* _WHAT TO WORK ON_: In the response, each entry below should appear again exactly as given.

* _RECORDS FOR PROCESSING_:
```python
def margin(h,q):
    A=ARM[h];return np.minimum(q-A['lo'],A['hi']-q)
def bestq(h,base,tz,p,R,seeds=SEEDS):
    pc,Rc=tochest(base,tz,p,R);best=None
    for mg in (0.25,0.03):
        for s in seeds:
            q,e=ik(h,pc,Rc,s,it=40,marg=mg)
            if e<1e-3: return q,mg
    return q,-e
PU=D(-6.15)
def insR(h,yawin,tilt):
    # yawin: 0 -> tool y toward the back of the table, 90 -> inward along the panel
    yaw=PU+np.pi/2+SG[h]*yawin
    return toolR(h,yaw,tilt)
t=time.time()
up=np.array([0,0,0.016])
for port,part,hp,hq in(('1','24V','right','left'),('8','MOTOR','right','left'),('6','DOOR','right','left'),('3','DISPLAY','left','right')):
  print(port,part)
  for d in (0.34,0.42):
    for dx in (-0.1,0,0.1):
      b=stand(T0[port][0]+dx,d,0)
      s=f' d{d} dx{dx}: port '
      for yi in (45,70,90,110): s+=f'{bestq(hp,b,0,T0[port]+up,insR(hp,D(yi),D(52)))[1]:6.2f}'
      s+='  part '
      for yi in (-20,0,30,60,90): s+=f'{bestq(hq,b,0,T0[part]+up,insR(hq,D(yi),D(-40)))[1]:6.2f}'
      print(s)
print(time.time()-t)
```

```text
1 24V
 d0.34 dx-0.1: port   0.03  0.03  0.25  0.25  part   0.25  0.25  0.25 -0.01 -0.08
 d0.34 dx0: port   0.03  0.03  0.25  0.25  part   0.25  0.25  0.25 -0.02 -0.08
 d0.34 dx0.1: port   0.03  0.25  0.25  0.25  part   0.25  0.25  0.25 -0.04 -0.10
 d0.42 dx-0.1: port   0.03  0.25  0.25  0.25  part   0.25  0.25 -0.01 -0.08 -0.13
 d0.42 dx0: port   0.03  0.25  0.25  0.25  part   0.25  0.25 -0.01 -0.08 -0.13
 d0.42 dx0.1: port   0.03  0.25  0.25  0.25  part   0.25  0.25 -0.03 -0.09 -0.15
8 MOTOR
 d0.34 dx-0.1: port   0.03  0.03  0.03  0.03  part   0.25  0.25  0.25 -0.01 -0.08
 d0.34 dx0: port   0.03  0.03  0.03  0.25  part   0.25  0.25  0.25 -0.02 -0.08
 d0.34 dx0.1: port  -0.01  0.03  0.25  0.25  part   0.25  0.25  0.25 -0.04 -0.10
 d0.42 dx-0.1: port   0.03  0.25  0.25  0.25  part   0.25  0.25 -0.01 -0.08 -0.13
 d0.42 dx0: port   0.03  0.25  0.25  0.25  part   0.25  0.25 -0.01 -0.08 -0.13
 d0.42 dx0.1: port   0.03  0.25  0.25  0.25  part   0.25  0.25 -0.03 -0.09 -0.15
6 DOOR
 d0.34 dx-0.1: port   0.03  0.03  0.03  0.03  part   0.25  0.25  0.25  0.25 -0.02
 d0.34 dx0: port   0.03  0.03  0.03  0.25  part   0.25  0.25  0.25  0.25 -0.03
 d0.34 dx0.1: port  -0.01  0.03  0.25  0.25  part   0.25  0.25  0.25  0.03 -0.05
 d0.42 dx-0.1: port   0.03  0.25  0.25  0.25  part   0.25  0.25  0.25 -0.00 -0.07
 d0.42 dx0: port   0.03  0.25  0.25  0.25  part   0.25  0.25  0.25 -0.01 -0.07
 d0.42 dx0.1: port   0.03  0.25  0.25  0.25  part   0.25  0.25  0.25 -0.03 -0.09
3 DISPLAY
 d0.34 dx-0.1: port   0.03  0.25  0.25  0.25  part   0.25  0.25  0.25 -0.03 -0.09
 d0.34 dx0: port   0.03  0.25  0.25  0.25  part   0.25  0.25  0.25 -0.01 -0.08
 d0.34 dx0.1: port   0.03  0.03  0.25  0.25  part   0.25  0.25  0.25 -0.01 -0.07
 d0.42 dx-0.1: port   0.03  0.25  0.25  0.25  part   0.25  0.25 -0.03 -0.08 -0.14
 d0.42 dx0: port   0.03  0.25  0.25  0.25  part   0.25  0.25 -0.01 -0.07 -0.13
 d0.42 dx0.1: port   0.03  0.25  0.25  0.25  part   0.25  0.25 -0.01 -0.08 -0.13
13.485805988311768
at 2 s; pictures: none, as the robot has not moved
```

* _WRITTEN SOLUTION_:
```python
def margin(h,q):
    A=ARM[h];return np.minimum(q-A['lo'],A['hi']-q)
def bestq(h,base,tz,p,R,seeds=SEEDS):
    pc,Rc=tochest(base,tz,p,R);best=None
    for mg in (0.25,0.03):
        for s in seeds:
            q,e=ik(h,pc,Rc,s,it=40,marg=mg)
            if e<1e-3: return q,mg
    return q,-e
PU=D(-6.15)
def insR(h,yawin,tilt):
    # yawin: 0 -> tool y toward the back of the table, 90 -> inward along the panel
    yaw=PU+np.pi/2+SG[h]*yawin
    return toolR(h,yaw,tilt)
t=time.time()
up=np.array([0,0,0.016])
for port,part,hp,hq in(('1','24V','right','left'),('8','MOTOR','right','left'),('6','DOOR','right','left'),('3','DISPLAY','left','right')):
  print(port,part)
  for d in (0.34,0.42):
    for dx in (-0.1,0,0.1):
      b=stand(T0[port][0]+dx,d,0)
      s=f' d{d} dx{dx}: port '
      for yi in (45,70,90,110): s+=f'{bestq(hp,b,0,T0[port]+up,insR(hp,D(yi),D(52)))[1]:6.2f}'
      s+='  part '
      for yi in (-20,0,30,60,90): s+=f'{bestq(hq,b,0,T0[part]+up,insR(hq,D(yi),D(-40)))[1]:6.2f}'
      print(s)
print(time.time()-t)
```

```text
1 24V
 d0.34 dx-0.1: port   0.03  0.03  0.25  0.25  part   0.25  0.25  0.25 -0.01 -0.08
 d0.34 dx0: port   0.03  0.03  0.25  0.25  part   0.25  0.25  0.25 -0.02 -0.08
 d0.34 dx0.1: port   0.03  0.25  0.25  0.25  part   0.25  0.25  0.25 -0.04 -0.10
 d0.42 dx-0.1: port   0.03  0.25  0.25  0.25  part   0.25  0.25 -0.01 -0.08 -0.13
 d0.42 dx0: port   0.03  0.25  0.25  0.25  part   0.25  0.25 -0.01 -0.08 -0.13
 d0.42 dx0.1: port   0.03  0.25  0.25  0.25  part   0.25  0.25 -0.03 -0.09 -0.15
8 MOTOR
 d0.34 dx-0.1: port   0.03  0.03  0.03  0.03  part   0.25  0.25  0.25 -0.01 -0.08
 d0.34 dx0: port   0.03  0.03  0.03  0.25  part   0.25  0.25  0.25 -0.02 -0.08
 d0.34 dx0.1: port  -0.01  0.03  0.25  0.25  part   0.25  0.25  0.25 -0.04 -0.10
 d0.42 dx-0.1: port   0.03  0.25  0.25  0.25  part   0.25  0.25 -0.01 -0.08 -0.13
 d0.42 dx0: port   0.03  0.25  0.25  0.25  part   0.25  0.25 -0.01 -0.08 -0.13
 d0.42 dx0.1: port   0.03  0.25  0.25  0.25  part   0.25  0.25 -0.03 -0.09 -0.15
6 DOOR
 d0.34 dx-0.1: port   0.03  0.03  0.03  0.03  part   0.25  0.25  0.25  0.25 -0.02
 d0.34 dx0: port   0.03  0.03  0.03  0.25  part   0.25  0.25  0.25  0.25 -0.03
 d0.34 dx0.1: port  -0.01  0.03  0.25  0.25  part   0.25  0.25  0.25  0.03 -0.05
 d0.42 dx-0.1: port   0.03  0.25  0.25  0.25  part   0.25  0.25  0.25 -0.00 -0.07
 d0.42 dx0: port   0.03  0.25  0.25  0.25  part   0.25  0.25  0.25 -0.01 -0.07
 d0.42 dx0.1: port   0.03  0.25  0.25  0.25  part   0.25  0.25  0.25 -0.03 -0.09
3 DISPLAY
 d0.34 dx-0.1: port   0.03  0.25  0.25  0.25  part   0.25  0.25  0.25 -0.03 -0.09
 d0.34 dx0: port   0.03  0.25  0.25  0.25  part   0.25  0.25  0.25 -0.01 -0.08
 d0.34 dx0.1: port   0.03  0.03  0.25  0.25  part   0.25  0.25  0.25 -0.01 -0.07
 d0.42 dx-0.1: port   0.03  0.25  0.25  0.25  part   0.25  0.25 -0.03 -0.08 -0.14
 d0.42 dx0: port   0.03  0.25  0.25  0.25  part   0.25  0.25 -0.01 -0.07 -0.13
 d0.42 dx0.1: port   0.03  0.25  0.25  0.25  part   0.25  0.25 -0.01 -0.08 -0.13
13.485805988311768
at 2 s; pictures: none, as the robot has not moved
```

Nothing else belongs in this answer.